Poet's Abbey (Blog de lecturas)


Los hijos de Húrin



Empezar el año con un libro de J. R. R. Tolkien en la chimenea un día de nieve es un regalazo de la vida, ahora que mis hijos me permiten un poco de lectura.

Los hijos de Húrin me parece una de las tragedias más épicas del gran escritor de fantasía de todos los tiempos. Situada en un tiempo remoto, cuando Morgoth dominaba gran parte de Beleriand, la obra se centra en Túrin Turambar, un hombre fuerte, valiente, pero marcado por el orgullo y por la maldición que Morgoth impone a su padre. Todas sus decisiones lo empujan sin remedio hacia la desgracia, como un héroe de una tragedia griega.
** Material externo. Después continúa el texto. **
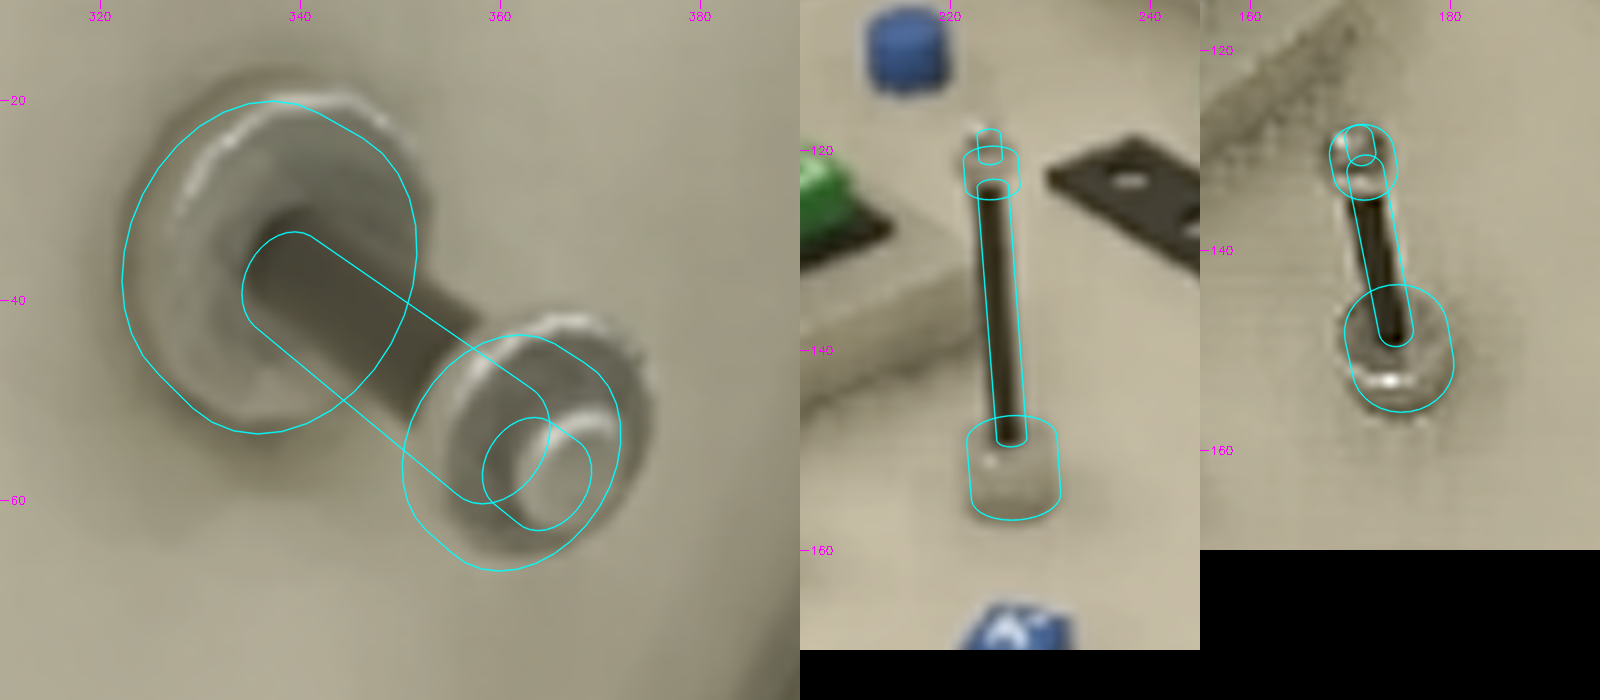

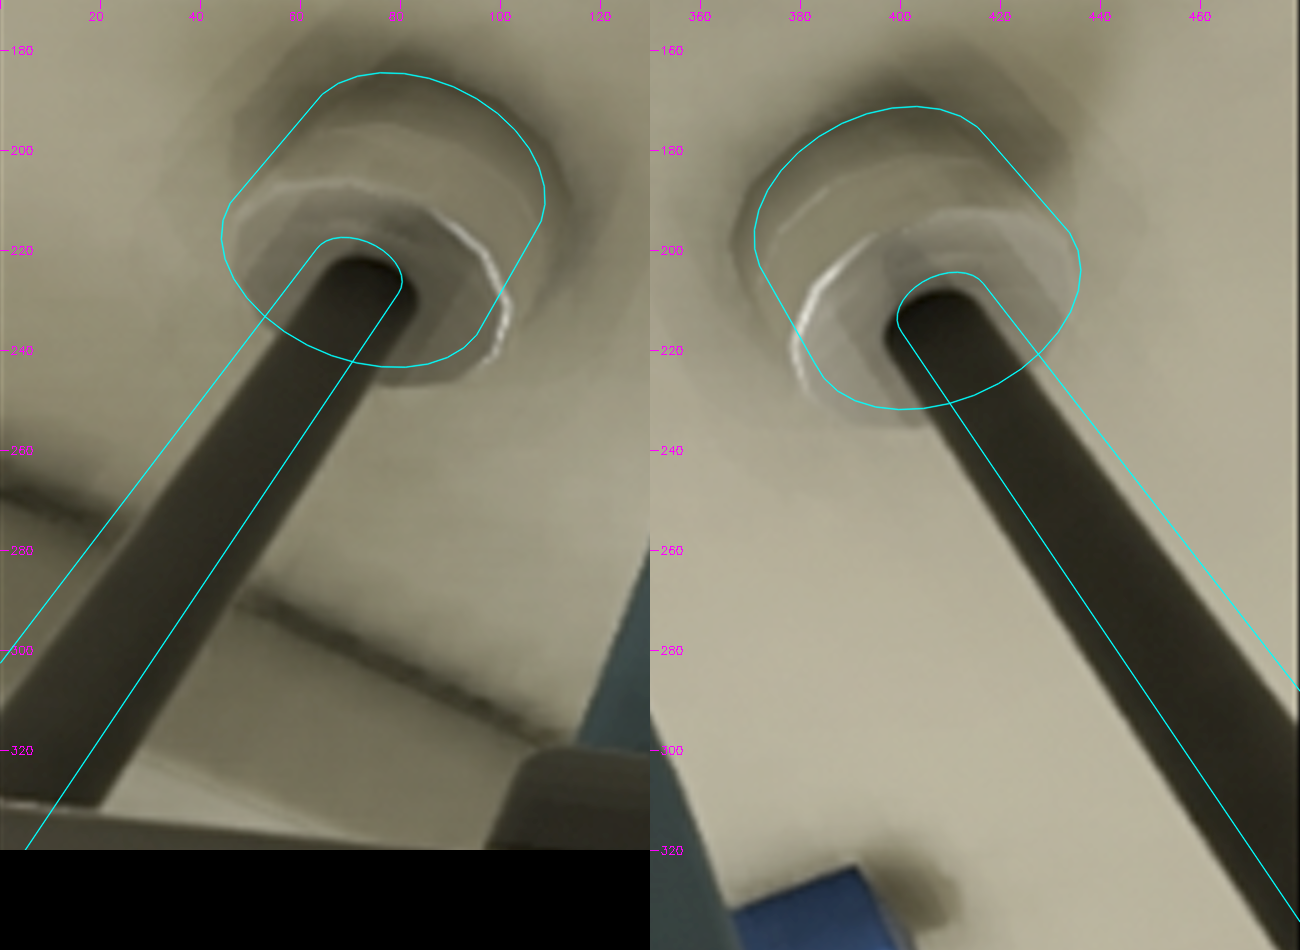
Morwen, su madre, representa la dignidad y la firmeza frente al dolor, mientras que Niënor, su hermana pequeña, encarna la inocencia destruida por ese mismo destino oscuro. Húrin, el padre, sufre el terrible castigo de Morgoth y se convierte en el origen de la maldición que persigue a su linaje. Beleg Cúthalion es el amigo leal, su brújula moral, cuya fidelidad subraya el contraste entre la bondad y la fatalidad del héroe.

Morgoth es la fuerza del mal absoluto, que manipula el destino de Hurin y su familia. Glaurung, el gran dragón, actúa como instrumento consciente de Morgoth, tentador y mentiroso, llevando la tragedia a su culmen. En torno a ellos gravitan otros personajes (como Finduilas, símbolo del amor imposible, o Mablung, que representa el honor) que refuerzan la dimensión épica y humana de esta historia devastadora.

Tolkien dota a la historia de un tono que recuerda a las tragedias griegas o a los cantares épicos medievales. A través de la historia se invita a reflexionar sobre el destino, la libertad, la culpa y la fragilidad humana.

En cuanto a su relación con otros textos, Los hijos de Húrin desarrolla y completa el relato que ya conocíamos de El Silmarillion y Los Cuentos Inconclusos. En el Silmarillion, la historia aparece condensada, con un tono más crónico. En los Cuentos Inconclusos, el relato gana detalle, pero mantiene aún el carácter fragmentario. Es en esta edición donde el texto adquiere su forma más plena. Así, de las tres versiones, esta es la que creo que mejor transmite la dimensión humana y trágica de un héroe que lucha con valentía, pero que nunca puede escapar del peso de su propio destino.


Una victoria es una victoria, por pequeña que sea, y no solo sirve por lo que se obtiene de ella, también es eficaz en sí misma. Y, en última instancia, el secreto no es posible, las armas son el único muro contra Morgoth. Si no hacéis nada para detenerlo, toda Beleriand caerá bajo su sombra...


El destino está en ti mismo, no en tu nombre.